Gragor has been dead for a long time. So has…

“Isn’t that right Lily?” Alice is saying, large purple eyes staring into mine, her face so close I must have lost track of the dream, the memory, the present. “Yes you are! You are a good girl!”

I meow in agreement. I am good! I am the best!

Alice laughs. She is petting me, soft fingers in the soft fur around my ears. She is about to say something else, but then, a noise starts up. A harsh wail, from some distant but enormous beast. My fur bristles, and I look around for what is trying to hurt my human.

But Alice just sighs. “That’s the station long range detection alarm.” She says, tiredly. “Time to get back to work, Lily.” The human woman smiled, dimples showing as she poked me in the nose, a lilac spark jumping from her finger to my snout. “It’s going to be okay, you know? You just need to learn to speak up when you’re having problems. There’s people around who care about you.”

I am still trying to look around, but the station is falling away, consumed by the noise. All I can see is Alice, standing there, watching me. “Come on Lily.” She says, and I freeze. She had never said that to me, like that. I am not remembering this. This isn’t how the dream ends. “Get up. You’ve got work to do.”

I meow back at her, my cobbled together language expressing a question.

“No, I’m dead.” Alice tells me sadly. “But you aren’t. And there’s people counting on you. Now get up, Lily.” My mom smiled at me, sad and far away. “I love you, Lily, but it’s time to get up.” She has to shout to be heard over the ringing of the alarm. The sound so loud now that it has a color to it, the whole place washing away in red noise that sweeps past both of us, tears the dream apart, takes me *away from her*. I fight the current, fight the noise, fight to stay *here*, where I belong. “Get *up* Lily!” Alice yells as she’s pulled away. “That alarm’s real!
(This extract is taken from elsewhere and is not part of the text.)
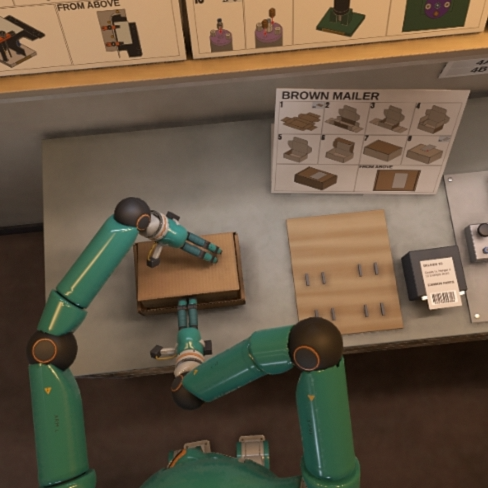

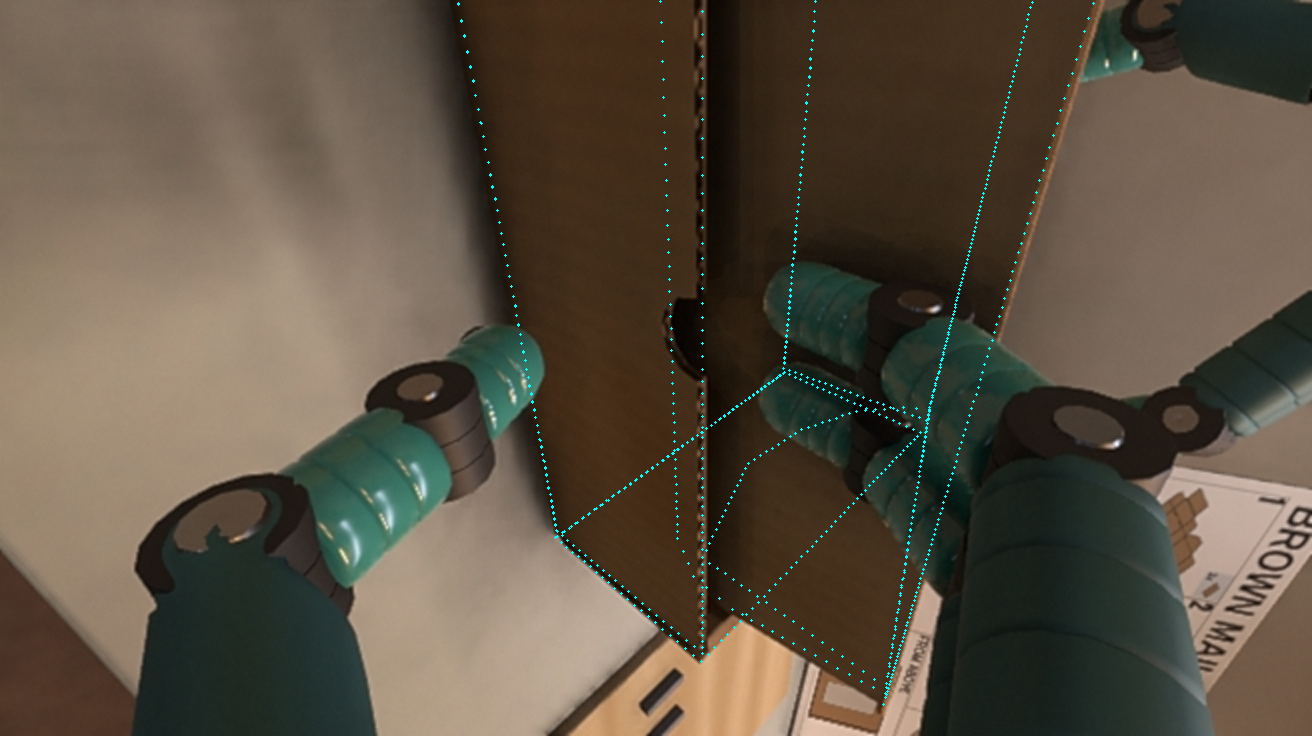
Now-!”

_

“-wake up, Lily!” A voice shouts

I wake up.

But not in that order.

There are multiple alarms sounding, and I cannot tell what they all are. A cylinder of AR displays surrounds me, readouts and scanner and camera feeds and station reports. I did not ask for these, and they aren’t arranged how I’ve spent decades painstakingly sorting them. But they are here, and I try to make sense of what is happening.

“You’re awake! You’re awake!” A voice sounds around me. “Please, you need to move. Something is about to hit us!”

Us.

It doesn’t take my augmented level of intelligence to put that statement together.

My AI seed has sprouted.

I pushed my paws out, stretching with arch of my back that caused my tail to loll out over my shoulder. My maw opened in a yawn that probably lasted a good minute.
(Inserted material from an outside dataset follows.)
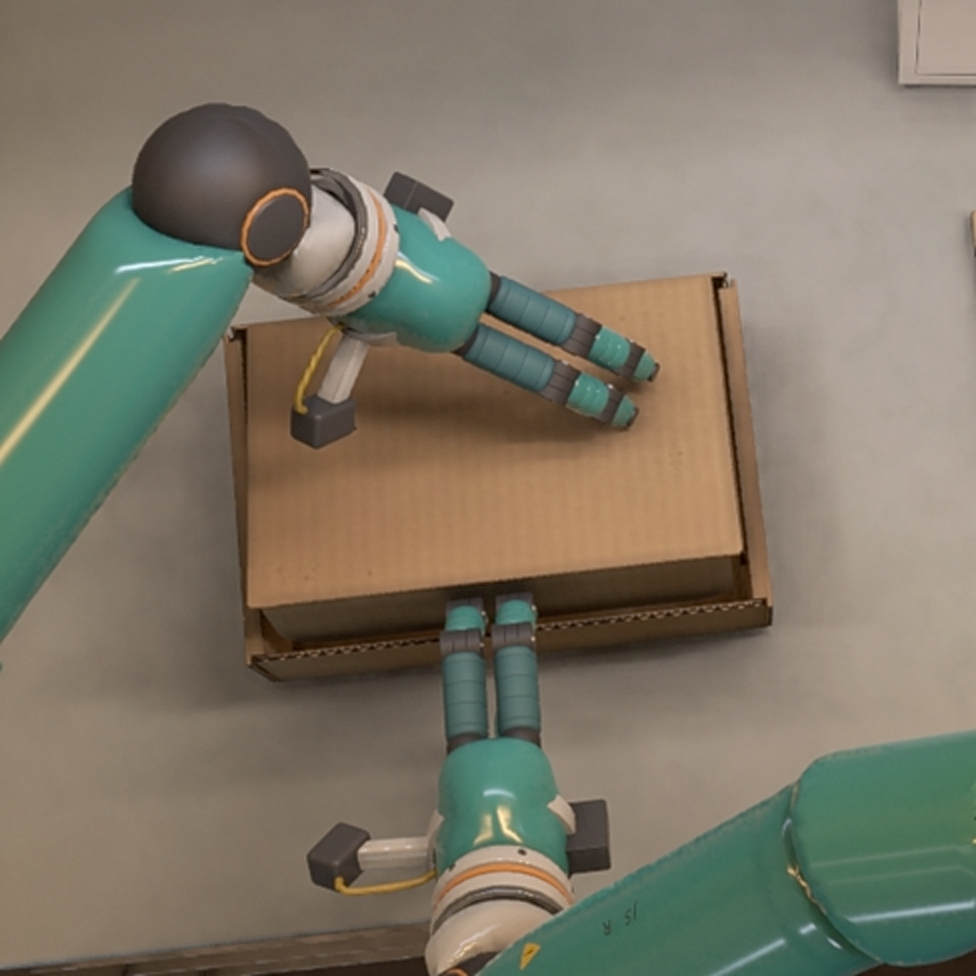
For some reason, I felt great. Like I’d slept for a week. There was something on the edge of my mind that hadn’t been there before. Something from a dream, maybe? It cut through the fog I’d been living in, and left my world shining around me.
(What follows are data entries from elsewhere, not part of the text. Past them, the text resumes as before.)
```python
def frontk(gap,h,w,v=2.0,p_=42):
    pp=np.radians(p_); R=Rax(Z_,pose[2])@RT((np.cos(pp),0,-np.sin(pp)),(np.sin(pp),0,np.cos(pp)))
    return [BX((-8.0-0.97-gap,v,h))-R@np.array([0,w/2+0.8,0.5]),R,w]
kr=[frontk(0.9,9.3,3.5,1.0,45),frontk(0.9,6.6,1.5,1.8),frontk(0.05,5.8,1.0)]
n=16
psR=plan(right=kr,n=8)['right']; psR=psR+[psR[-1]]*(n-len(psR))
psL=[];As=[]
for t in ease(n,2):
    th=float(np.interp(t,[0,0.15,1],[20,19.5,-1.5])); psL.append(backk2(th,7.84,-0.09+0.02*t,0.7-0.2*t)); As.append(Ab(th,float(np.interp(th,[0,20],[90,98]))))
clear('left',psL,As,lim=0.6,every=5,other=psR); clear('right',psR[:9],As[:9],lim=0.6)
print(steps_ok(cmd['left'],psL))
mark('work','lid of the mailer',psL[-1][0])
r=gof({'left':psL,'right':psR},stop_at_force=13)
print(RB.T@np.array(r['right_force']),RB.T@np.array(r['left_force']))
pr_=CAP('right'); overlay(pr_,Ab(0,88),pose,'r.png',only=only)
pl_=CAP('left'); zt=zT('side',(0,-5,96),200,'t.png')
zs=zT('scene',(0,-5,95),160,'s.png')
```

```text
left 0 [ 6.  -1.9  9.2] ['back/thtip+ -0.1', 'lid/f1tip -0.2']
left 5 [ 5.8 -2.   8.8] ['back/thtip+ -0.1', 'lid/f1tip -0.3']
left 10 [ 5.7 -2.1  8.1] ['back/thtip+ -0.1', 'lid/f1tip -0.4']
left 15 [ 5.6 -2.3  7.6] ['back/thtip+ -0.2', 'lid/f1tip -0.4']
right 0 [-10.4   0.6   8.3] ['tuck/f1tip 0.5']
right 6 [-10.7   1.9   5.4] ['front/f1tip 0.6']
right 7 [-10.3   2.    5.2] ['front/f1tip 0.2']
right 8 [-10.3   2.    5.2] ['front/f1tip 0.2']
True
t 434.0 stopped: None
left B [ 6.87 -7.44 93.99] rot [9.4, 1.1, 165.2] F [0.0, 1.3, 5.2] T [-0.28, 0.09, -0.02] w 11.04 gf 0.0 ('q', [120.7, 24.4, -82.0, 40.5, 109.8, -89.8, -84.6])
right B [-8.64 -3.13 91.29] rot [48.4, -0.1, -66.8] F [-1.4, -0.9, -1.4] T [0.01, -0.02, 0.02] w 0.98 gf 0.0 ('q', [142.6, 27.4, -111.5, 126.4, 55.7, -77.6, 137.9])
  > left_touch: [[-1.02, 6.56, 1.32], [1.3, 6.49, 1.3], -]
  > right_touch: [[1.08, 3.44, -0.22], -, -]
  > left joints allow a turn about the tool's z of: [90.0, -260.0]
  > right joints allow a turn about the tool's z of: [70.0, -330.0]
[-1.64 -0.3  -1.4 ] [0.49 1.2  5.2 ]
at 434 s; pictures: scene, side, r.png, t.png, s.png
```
“Please! There’s no time to be yawning!”

The voice was coming from the station’s walls. Same volume as the alarms, so probably the same tech. I meowed out something rude. “Calm down, you kit. It’s fine.”

I froze, as the words warbled into existence from the air around me. But the station’s newest AI didn’t seem to notice. “It’s not fine! We’re going to be hit!”

Experimentally, I mewl again, partially to answer, partially to test this out. “Not the first time something’s been about to hit us.” I say. My ‘voice’ even sounds as exasperated as I do. It’s… what is this?

“It’s the first time a *ship* has been about to hit us!” The AI yells from the walls.

Okay.

Well.

They have me there.

I hiss an order at the AR displays the AI has clouded my vision with, reconfiguring them so that I have a clear view of where I’m running.

And then, I start running. Because that’s what you do in a situation like this, where all your controls are scattered across ten miles of hallway, and you need to get to either comms, weapons, shields, or escape pod in a hurry.

“Okay. I’m awake.” I ‘say’, still trying to figure this out as I run. “So are you. Hello! I’m Lily Ad-Alice! Nice to meet you! How screwed are we?”

Even as I ask the question, I feel like I already know the answer.